AWS Fargate removes the EC2 layer entirely. You define your task (CPU, memory, container image, environment variables) and Fargate handles provisioning, scaling, and retiring the underlying compute invisibly. You pay per vCPU-second and GB-second consumed by your running tasks — idle capacity costs nothing.
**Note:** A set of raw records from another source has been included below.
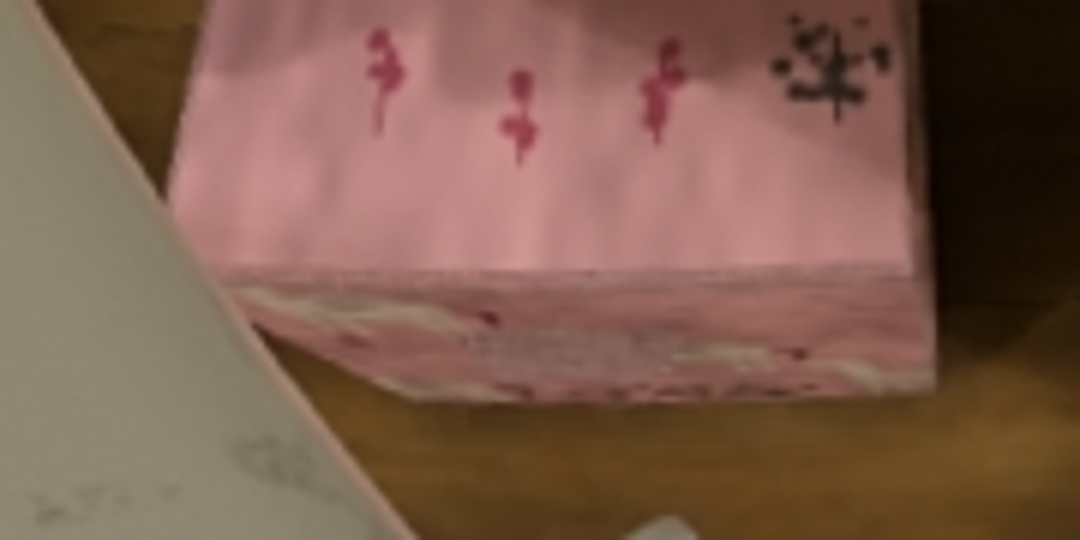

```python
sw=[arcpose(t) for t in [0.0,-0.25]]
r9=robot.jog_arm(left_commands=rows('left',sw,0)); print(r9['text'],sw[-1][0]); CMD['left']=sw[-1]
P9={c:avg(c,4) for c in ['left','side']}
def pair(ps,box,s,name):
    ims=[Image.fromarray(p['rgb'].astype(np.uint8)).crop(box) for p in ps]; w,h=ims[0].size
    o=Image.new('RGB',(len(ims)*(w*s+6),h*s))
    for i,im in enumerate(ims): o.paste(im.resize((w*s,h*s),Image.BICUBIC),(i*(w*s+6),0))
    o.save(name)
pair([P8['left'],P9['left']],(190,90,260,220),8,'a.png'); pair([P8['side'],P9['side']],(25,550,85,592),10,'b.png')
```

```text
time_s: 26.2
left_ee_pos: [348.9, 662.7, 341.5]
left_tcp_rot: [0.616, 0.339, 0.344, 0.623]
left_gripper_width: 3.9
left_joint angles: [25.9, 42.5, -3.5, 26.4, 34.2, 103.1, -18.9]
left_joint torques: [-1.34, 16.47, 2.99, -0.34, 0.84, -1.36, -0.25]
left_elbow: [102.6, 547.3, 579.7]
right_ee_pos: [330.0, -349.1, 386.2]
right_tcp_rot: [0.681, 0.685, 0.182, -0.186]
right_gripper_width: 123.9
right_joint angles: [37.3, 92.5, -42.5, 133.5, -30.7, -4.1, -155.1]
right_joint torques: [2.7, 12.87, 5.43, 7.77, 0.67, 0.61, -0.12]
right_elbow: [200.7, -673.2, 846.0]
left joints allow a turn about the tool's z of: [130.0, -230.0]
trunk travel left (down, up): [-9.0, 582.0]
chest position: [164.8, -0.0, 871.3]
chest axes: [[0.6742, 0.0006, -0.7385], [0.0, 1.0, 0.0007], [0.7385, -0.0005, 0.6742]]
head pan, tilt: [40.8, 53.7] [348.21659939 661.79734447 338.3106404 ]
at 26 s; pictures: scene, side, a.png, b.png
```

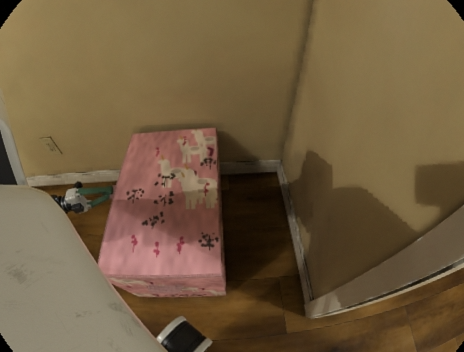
For most containerized microservices, migrating from EC2 launch type to Fargate reduces operational overhead by 60% and lowers costs for services with variable traffic patterns.
The migration path is: audit your current ECS services to identify task CPU/memory requirements, convert any tasks using host networking or privileged mode (Fargate doesn't support these), ensure your images don't require root access, and update the launch_type on each ECS service to FARGATE. You also need to move to awsvpc networking mode which gives each task its own ENI and private IP. The Terraform below shows a complete Fargate task definition and service configuration with ALB integration and auto-scaling.
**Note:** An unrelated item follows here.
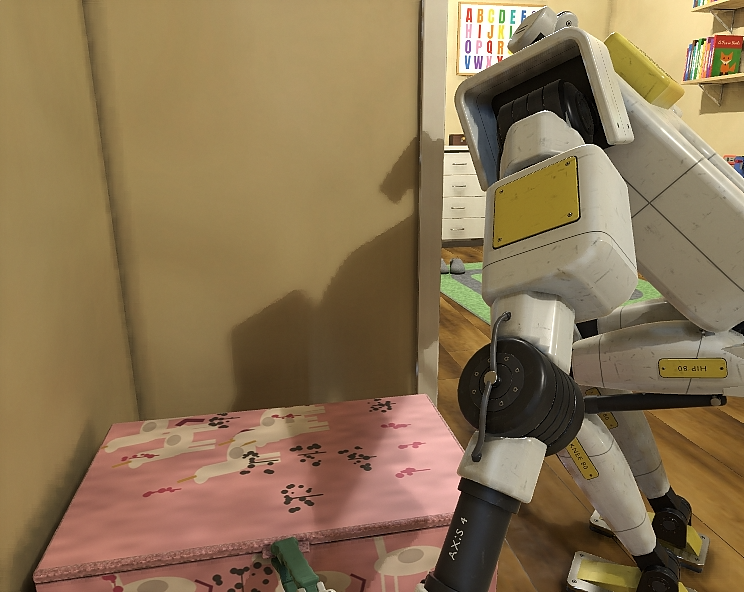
resource "aws_ecs_task_definition" "app" {
family = "my-app"
requires_compatibilities = ["FARGATE"]
network_mode = "awsvpc"
cpu = 512
memory = 1024
execution_role_arn = aws_iam_role.ecs_execution.arn
task_role_arn = aws_iam_role.ecs_task.arn
container_definitions = jsonencode([{
name = "app"
image = "${aws_ecr_repository.app.repository_url}:latest"
essential = true
portMappings = [{
containerPort = 3000
protocol = "tcp"
}]
logConfiguration = {
logDriver = "awslogs"
options = {
awslogs-group = "/ecs/my-app"
awslogs-region = "us-east-1"
awslogs-stream-prefix = "ecs"
}
}
}])
}
resource "aws_ecs_service" "app" {
name = "my-app"
cluster = aws_ecs_cluster.main.id
task_definition = aws_ecs_task_definition.app.arn
desired_count = 2
launch_type = "FARGATE"
network_configuration {
subnets = aws_subnet.private[*].id
security_groups = [aws_security_group.app.id]
assign_public_ip = false
}
load_balancer {
target_group_arn = aws_lb_target_group.app.arn
container_name = "app"
container_port = 3000
}
}
# Auto-scaling
resource "aws_appautoscaling_policy" "ecs_cpu" {
name = "ecs-cpu-autoscaling"
policy_type = "TargetTrackingScaling"
resource_id = "service/${aws_ecs_cluster.main.name}/${aws_ecs_service.app.name}"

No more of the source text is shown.